Late Pleistocene Bays and Reefs: Ancestors to the Modern Caribbean Coast, Yucatán Península, México

Date of this Version

2016

Citation

Shaw, C. E. , 2016, Late Pleistocene Bays and Reefs: Ancestors to the Modern Caribbean Coast, Yucatan Peninsula, Mexico: Journal of Coastal Research, v. 32, n. 2, 2016.

https://doi.org/10.2112/JCOASTRES-D-14-00083.1 (BioOne)

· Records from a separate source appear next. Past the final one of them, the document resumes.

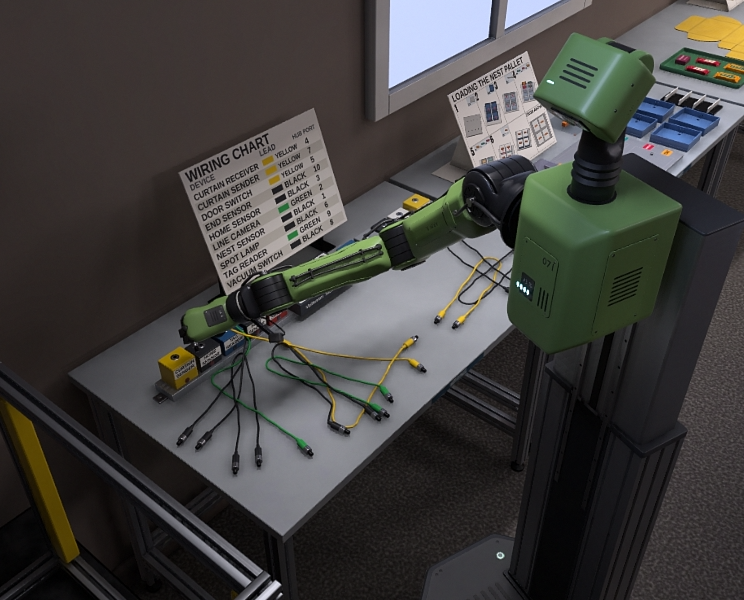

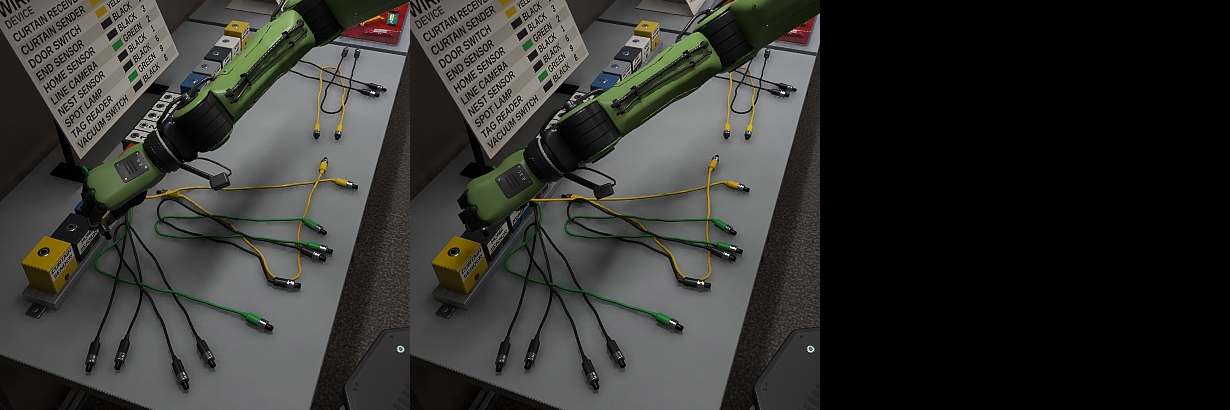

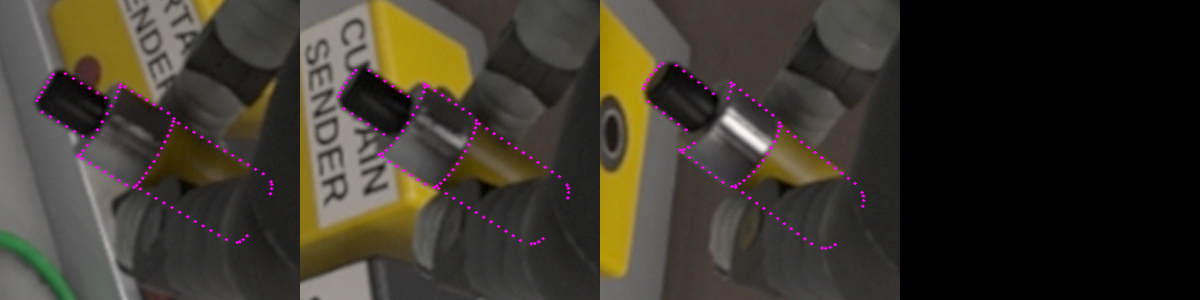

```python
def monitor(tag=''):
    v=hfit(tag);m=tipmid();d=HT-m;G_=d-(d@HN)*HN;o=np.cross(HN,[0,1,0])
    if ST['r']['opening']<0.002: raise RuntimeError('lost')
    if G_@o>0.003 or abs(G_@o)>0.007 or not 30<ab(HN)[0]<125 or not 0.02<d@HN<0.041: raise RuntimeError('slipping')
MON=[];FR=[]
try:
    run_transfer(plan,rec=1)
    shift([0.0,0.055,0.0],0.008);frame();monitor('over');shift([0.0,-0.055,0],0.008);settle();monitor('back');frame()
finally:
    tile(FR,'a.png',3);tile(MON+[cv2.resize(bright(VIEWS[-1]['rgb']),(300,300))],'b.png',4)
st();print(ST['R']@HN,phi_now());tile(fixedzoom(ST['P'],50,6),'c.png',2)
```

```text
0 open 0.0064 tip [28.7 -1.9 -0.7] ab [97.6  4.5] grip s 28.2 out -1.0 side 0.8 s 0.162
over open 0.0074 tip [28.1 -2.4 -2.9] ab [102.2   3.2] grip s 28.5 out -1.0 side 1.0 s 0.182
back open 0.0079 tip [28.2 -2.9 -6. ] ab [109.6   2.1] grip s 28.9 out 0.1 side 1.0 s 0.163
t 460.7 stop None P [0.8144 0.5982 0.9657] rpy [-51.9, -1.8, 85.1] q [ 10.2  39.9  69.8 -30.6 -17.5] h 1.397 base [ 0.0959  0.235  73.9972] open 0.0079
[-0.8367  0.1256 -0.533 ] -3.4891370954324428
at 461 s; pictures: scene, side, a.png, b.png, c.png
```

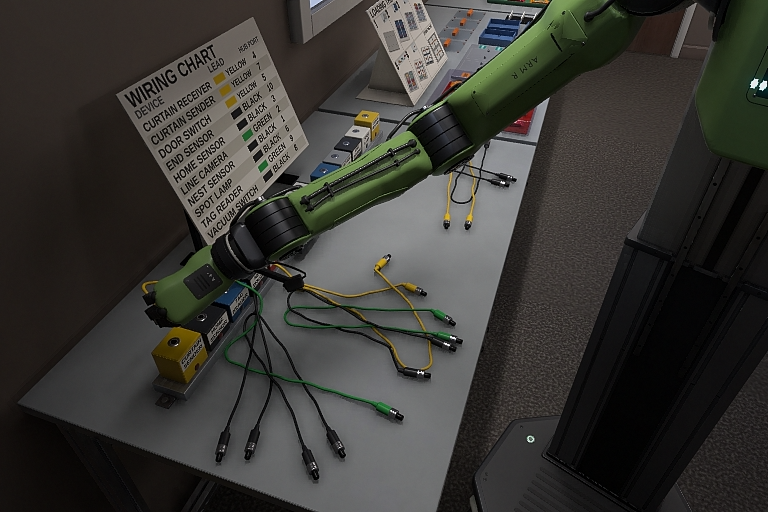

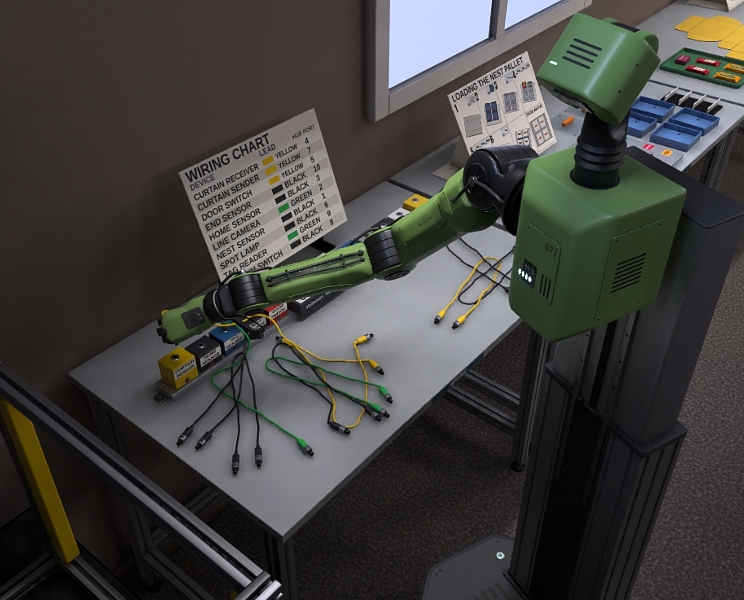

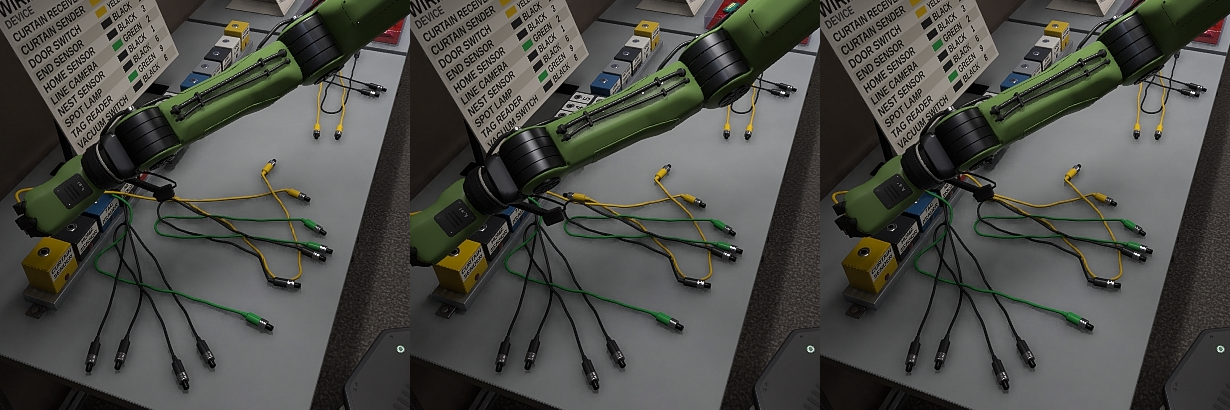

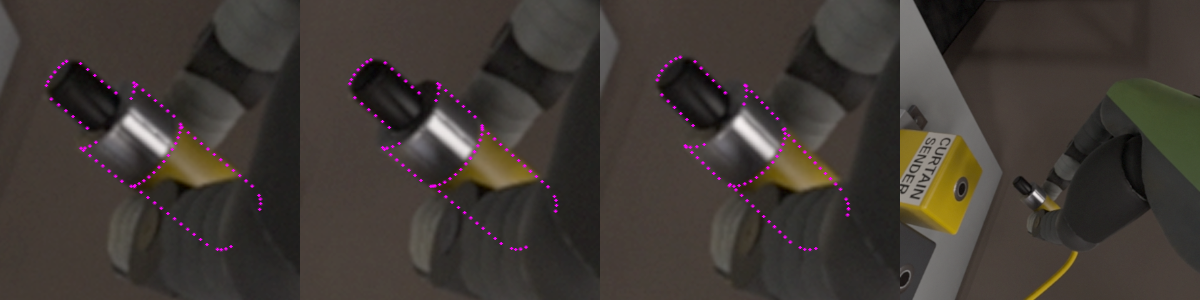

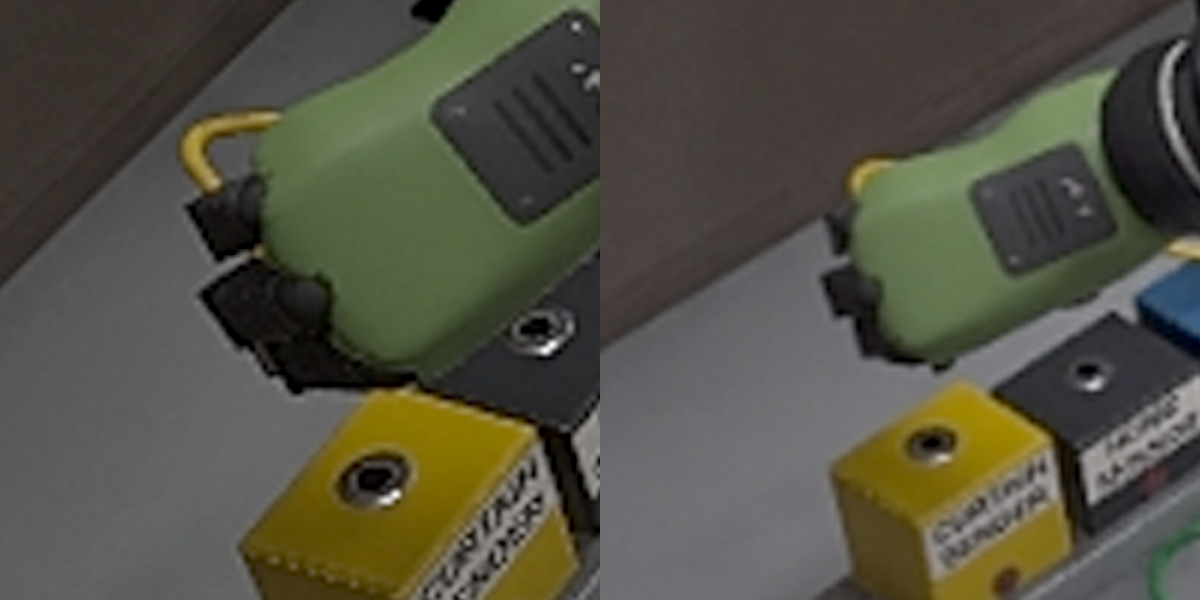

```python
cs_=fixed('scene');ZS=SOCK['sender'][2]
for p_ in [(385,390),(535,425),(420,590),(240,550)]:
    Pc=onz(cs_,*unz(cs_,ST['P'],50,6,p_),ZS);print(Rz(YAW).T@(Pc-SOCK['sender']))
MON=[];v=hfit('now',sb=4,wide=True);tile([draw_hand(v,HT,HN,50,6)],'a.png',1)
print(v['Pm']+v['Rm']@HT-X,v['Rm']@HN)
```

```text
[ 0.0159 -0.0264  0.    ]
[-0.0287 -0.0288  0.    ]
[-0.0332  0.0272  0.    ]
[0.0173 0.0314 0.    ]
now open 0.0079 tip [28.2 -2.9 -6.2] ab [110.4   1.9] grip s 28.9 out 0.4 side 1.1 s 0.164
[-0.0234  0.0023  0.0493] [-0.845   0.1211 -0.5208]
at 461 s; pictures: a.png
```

https://meridian.allenpress.com/jcr/article/32/2/280/202060/Late-Pleistocene-Bays-and-Reefs-Ancestors-to-the (Allen Press)

Comments

Copyright Coastal Education and Research Foundation (CERF).

Abstract

Low-lying indentations along the modern Caribbean coast of the Yucatán Peninsula host shallow bays with classic crescent-shaped, white-sand beaches. These indentations have previously been explained as products of Holocene dissolution of Pleistocene limestones within a brackish coastal mixing zone. This paper demonstrates that the lows confining the modern bays were formed by sedimentary processes 122,000 ± 2000 YBP, during the late Pleistocene. A 50 km stretch of the Caribbean coast between Tankah and Playa del Carmen, here called the high coast, is characterized by rocky headlands that are underlain by fossilized coral reefs of late Pleistocene age and lows between headlands occupied by modern bays. Study of landforms using aerial photographs together with field examination of late Pleistocene calcarenite exposed in quarries has led to recognition of a series of arcuate Pleistocene beaches with large attached spits that developed during a period of falling sea level that followed the oxygen isotope substage 5e sea-level highstand. Pleistocene beaches and associated triangular spits form a series of cuspate arcs, each precisely aligned with one of the modern bays and each triangular spit aligned with the center of a modern headland. This exact and repeated coincidence of substage 5e bays with modern bays and beaches indicates that low areas occupied by modern bays lie within the lowest portions of late Pleistocene bays that were drained during the Wisconsin glacial and reflooded in their lowest parts during the post-Wisconsin rise of sea level in the Holocene.